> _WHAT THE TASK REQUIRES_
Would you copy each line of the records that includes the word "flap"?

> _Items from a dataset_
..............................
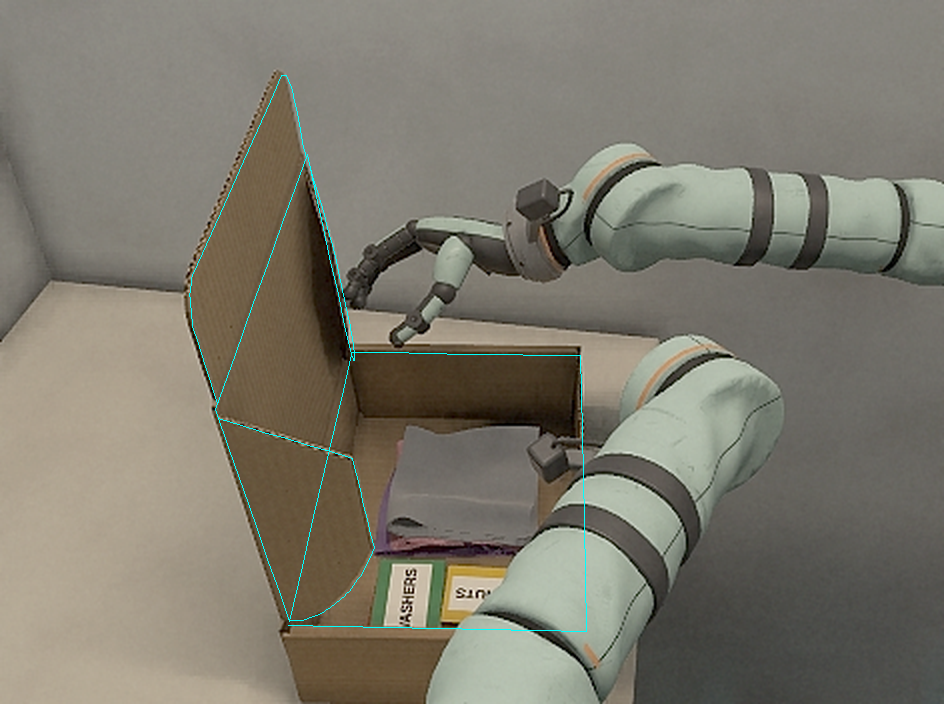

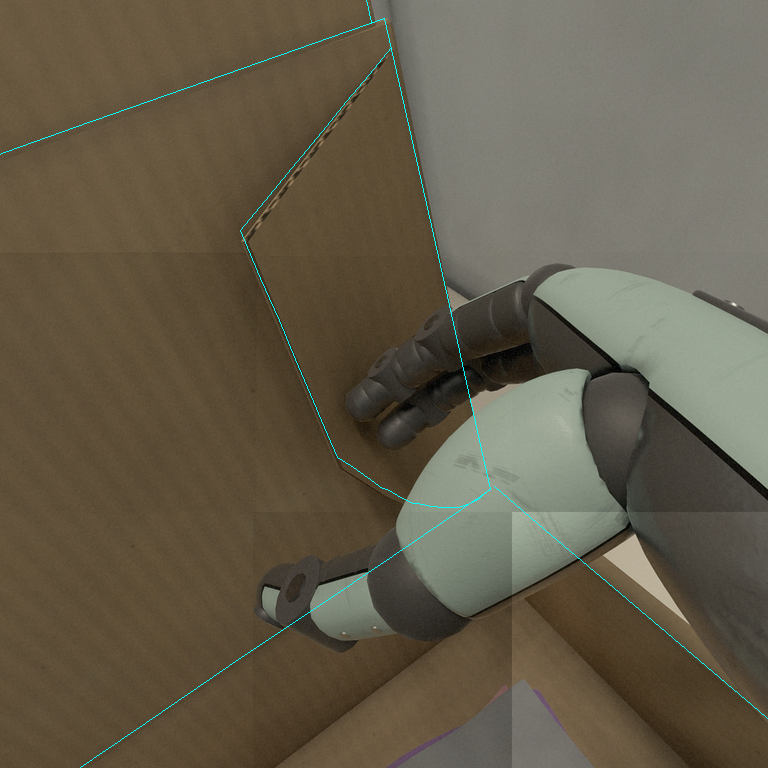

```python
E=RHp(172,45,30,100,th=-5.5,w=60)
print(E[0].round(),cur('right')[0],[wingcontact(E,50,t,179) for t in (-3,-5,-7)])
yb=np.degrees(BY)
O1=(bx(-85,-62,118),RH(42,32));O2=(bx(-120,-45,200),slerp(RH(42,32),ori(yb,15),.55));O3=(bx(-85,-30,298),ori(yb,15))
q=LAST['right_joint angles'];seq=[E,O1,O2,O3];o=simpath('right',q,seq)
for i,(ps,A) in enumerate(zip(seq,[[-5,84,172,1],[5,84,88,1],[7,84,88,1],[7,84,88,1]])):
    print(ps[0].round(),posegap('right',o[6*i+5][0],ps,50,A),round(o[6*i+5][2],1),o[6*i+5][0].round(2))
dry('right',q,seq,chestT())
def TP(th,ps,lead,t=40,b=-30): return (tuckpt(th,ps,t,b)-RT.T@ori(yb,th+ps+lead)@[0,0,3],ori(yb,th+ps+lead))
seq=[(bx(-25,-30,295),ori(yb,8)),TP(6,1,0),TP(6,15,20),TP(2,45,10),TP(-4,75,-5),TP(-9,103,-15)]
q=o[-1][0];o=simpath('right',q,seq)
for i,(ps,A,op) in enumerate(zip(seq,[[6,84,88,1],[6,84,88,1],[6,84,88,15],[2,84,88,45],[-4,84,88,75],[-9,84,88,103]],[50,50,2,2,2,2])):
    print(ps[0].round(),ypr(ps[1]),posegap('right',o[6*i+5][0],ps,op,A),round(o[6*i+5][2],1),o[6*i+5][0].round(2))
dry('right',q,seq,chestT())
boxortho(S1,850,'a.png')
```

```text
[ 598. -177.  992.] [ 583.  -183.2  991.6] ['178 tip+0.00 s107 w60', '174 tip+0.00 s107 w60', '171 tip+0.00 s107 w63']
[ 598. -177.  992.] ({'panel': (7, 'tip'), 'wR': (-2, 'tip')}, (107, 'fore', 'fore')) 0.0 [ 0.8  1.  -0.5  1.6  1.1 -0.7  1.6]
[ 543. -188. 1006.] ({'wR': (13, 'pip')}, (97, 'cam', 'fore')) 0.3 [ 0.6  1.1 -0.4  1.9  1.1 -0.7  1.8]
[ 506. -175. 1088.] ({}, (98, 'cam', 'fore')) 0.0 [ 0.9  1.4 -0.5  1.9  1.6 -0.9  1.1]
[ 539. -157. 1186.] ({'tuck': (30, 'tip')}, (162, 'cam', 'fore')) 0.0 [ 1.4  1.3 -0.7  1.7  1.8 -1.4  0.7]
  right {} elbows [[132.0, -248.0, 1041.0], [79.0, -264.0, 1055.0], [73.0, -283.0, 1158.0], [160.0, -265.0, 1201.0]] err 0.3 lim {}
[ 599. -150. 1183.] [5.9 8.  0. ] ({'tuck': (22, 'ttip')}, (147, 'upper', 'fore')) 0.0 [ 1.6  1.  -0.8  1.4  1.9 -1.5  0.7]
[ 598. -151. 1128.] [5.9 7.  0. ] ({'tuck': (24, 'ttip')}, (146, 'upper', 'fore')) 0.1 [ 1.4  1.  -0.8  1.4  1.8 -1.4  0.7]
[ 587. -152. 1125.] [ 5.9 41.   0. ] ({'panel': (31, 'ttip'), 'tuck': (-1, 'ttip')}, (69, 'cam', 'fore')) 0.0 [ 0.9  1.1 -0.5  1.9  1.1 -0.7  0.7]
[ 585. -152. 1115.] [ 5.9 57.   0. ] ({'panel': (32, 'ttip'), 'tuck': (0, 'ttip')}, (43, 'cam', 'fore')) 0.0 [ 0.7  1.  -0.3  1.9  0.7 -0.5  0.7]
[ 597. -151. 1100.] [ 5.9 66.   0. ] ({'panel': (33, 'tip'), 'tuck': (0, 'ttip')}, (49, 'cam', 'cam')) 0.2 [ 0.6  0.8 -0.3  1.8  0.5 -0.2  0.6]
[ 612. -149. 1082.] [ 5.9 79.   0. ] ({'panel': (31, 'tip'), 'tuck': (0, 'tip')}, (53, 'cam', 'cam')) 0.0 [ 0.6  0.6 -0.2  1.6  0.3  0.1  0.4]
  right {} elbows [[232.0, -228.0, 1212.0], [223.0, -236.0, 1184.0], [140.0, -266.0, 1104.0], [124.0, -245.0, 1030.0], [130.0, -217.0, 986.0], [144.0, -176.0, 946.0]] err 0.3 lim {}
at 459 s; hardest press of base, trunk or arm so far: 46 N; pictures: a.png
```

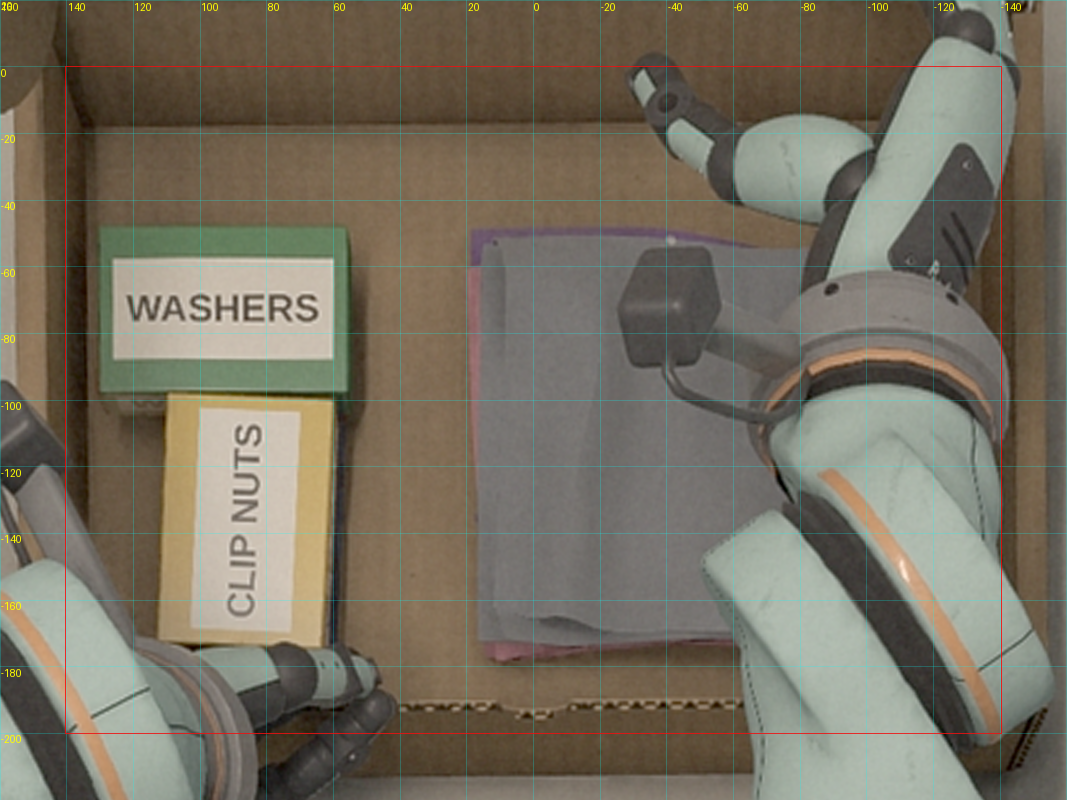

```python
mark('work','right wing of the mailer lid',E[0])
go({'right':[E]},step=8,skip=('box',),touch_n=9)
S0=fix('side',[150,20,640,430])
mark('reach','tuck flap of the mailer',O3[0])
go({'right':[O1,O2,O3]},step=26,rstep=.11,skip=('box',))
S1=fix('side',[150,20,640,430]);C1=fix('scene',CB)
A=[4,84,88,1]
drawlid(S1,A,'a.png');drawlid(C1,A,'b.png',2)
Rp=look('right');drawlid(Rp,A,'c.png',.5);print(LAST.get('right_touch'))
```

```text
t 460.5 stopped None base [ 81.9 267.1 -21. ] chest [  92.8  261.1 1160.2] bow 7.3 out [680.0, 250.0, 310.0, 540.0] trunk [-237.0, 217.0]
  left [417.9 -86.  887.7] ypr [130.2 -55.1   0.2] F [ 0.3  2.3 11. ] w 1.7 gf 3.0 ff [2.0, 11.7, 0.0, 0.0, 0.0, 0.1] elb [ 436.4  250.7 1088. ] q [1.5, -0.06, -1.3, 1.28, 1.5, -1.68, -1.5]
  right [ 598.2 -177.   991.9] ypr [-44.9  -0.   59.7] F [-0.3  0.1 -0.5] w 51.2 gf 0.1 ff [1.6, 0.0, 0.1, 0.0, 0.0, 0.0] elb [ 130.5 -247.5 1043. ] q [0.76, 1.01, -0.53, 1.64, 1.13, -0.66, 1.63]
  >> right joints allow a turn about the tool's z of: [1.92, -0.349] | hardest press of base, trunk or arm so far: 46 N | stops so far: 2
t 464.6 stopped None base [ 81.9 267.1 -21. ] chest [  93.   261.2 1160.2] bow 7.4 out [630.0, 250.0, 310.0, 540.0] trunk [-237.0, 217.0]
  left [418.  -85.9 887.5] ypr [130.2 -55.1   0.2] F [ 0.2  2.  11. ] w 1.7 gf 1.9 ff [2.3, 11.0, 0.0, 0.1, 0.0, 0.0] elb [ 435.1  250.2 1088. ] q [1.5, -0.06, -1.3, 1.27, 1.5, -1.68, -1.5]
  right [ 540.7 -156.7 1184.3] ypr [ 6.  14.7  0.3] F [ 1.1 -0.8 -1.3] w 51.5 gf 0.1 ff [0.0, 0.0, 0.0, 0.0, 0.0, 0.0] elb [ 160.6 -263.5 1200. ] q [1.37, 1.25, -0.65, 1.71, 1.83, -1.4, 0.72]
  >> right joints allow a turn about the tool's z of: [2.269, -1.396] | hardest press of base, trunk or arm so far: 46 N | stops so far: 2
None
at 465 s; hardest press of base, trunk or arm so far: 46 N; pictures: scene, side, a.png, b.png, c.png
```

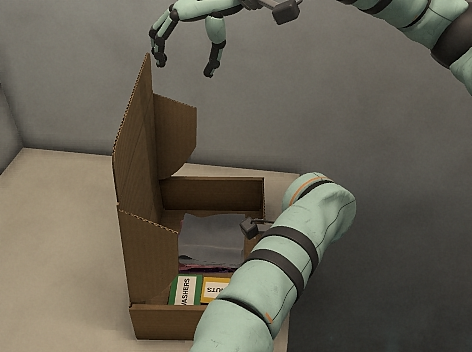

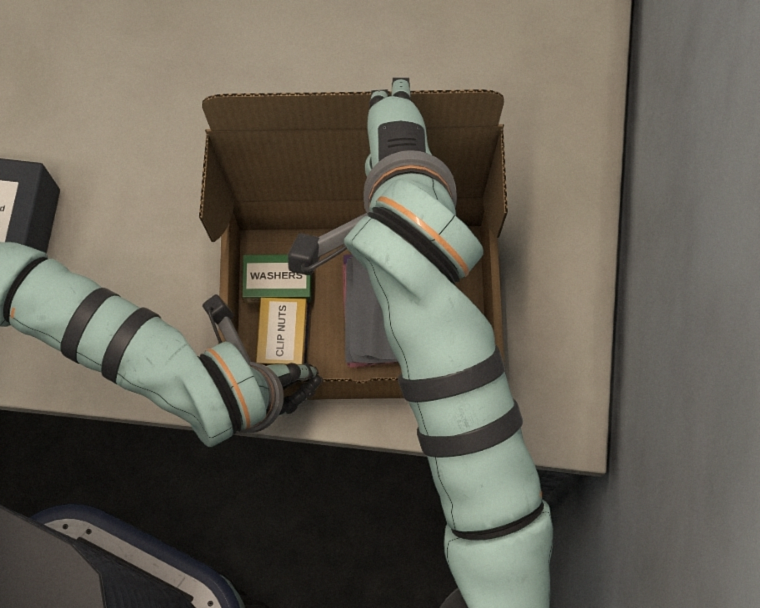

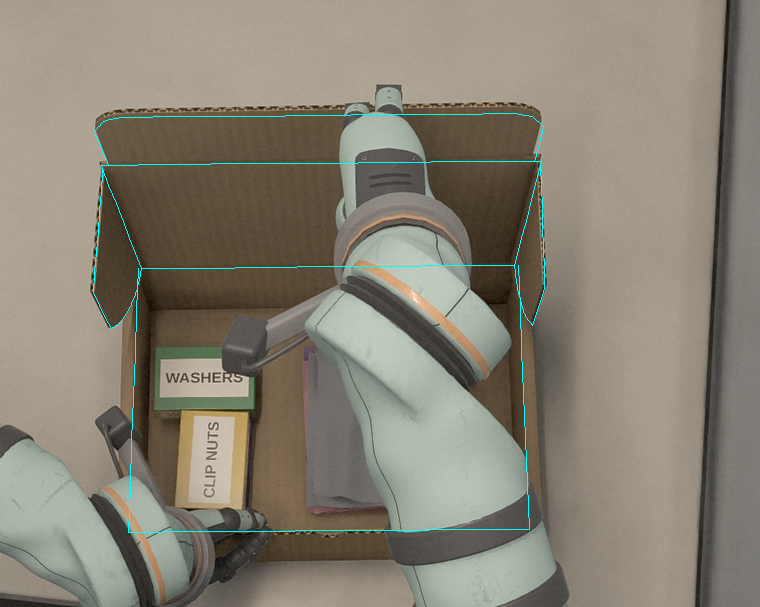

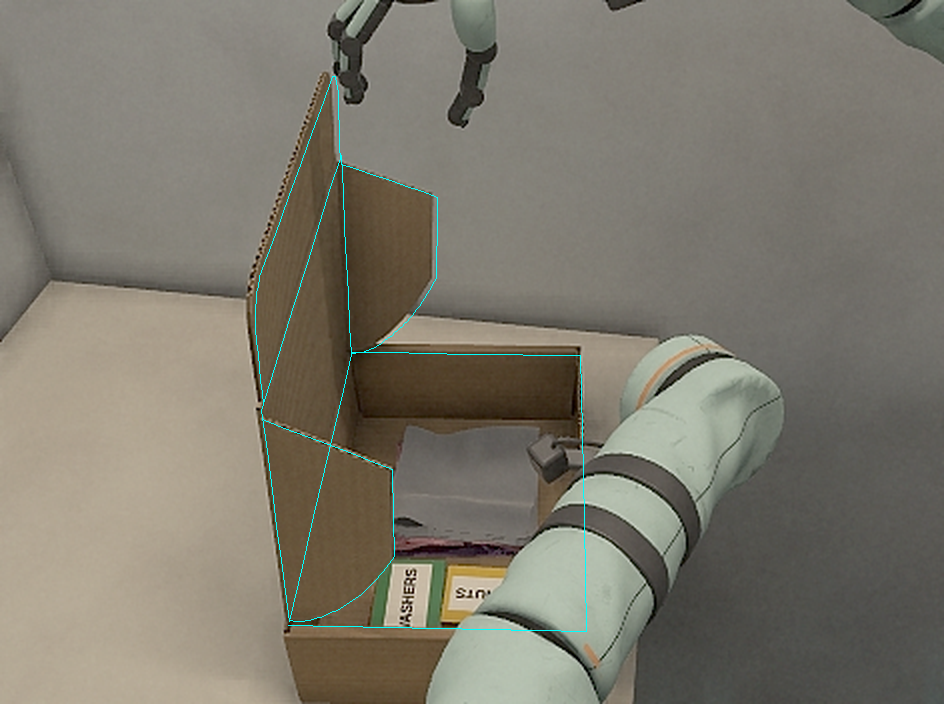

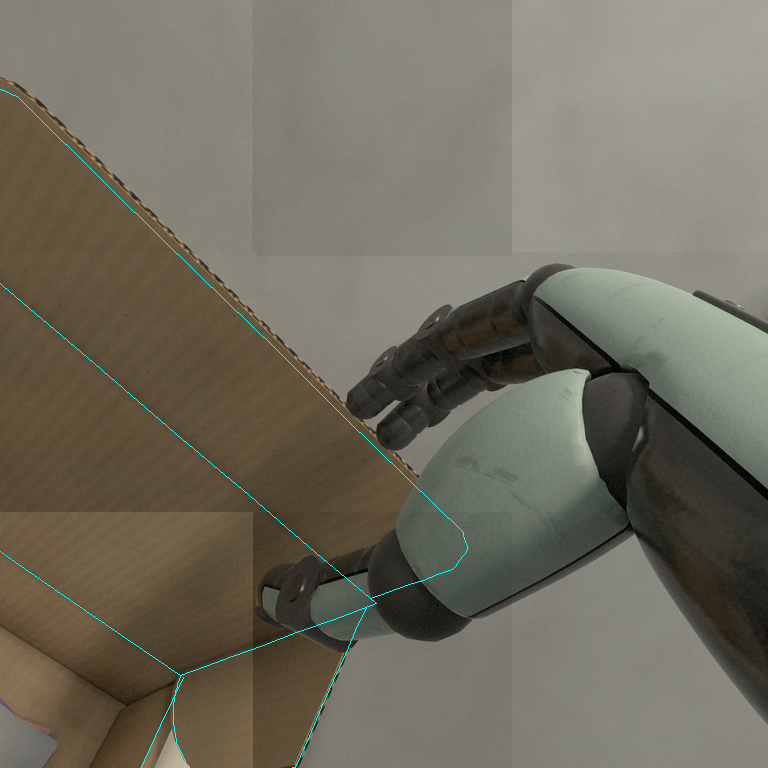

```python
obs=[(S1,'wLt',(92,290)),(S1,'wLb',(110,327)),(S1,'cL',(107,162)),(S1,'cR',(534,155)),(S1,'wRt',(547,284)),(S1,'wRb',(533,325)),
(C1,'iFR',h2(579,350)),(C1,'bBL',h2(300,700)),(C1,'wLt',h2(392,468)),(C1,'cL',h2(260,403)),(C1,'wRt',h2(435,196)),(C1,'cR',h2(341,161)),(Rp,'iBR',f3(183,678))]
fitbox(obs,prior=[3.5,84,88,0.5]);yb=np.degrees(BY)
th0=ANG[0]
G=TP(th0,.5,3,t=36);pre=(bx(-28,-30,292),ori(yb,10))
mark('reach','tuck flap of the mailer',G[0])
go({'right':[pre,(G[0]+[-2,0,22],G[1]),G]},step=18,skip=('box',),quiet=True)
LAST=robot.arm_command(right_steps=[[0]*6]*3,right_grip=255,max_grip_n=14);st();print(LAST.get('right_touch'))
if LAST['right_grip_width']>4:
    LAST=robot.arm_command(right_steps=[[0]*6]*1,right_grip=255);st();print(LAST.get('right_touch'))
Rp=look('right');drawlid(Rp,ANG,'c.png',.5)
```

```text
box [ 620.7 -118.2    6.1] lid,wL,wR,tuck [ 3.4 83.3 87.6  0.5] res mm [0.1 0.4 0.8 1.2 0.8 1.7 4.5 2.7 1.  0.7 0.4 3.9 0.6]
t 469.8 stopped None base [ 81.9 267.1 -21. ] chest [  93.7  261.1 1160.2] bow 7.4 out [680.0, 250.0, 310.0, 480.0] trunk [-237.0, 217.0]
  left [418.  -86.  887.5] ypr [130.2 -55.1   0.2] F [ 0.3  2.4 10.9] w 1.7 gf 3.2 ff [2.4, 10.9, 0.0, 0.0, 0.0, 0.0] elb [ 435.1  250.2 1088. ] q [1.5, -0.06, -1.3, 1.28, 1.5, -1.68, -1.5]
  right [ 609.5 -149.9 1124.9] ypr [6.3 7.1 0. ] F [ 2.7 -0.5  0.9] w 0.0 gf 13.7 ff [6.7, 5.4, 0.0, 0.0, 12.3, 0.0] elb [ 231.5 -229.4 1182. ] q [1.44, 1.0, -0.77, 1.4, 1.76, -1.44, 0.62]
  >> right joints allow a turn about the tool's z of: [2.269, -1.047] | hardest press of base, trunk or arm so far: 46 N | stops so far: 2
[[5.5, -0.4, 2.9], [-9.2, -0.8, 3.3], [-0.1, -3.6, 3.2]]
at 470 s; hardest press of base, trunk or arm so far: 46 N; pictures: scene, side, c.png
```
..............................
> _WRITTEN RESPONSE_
mark('reach','tuck flap of the mailer',O3[0])
mark('reach','tuck flap of the mailer',G[0])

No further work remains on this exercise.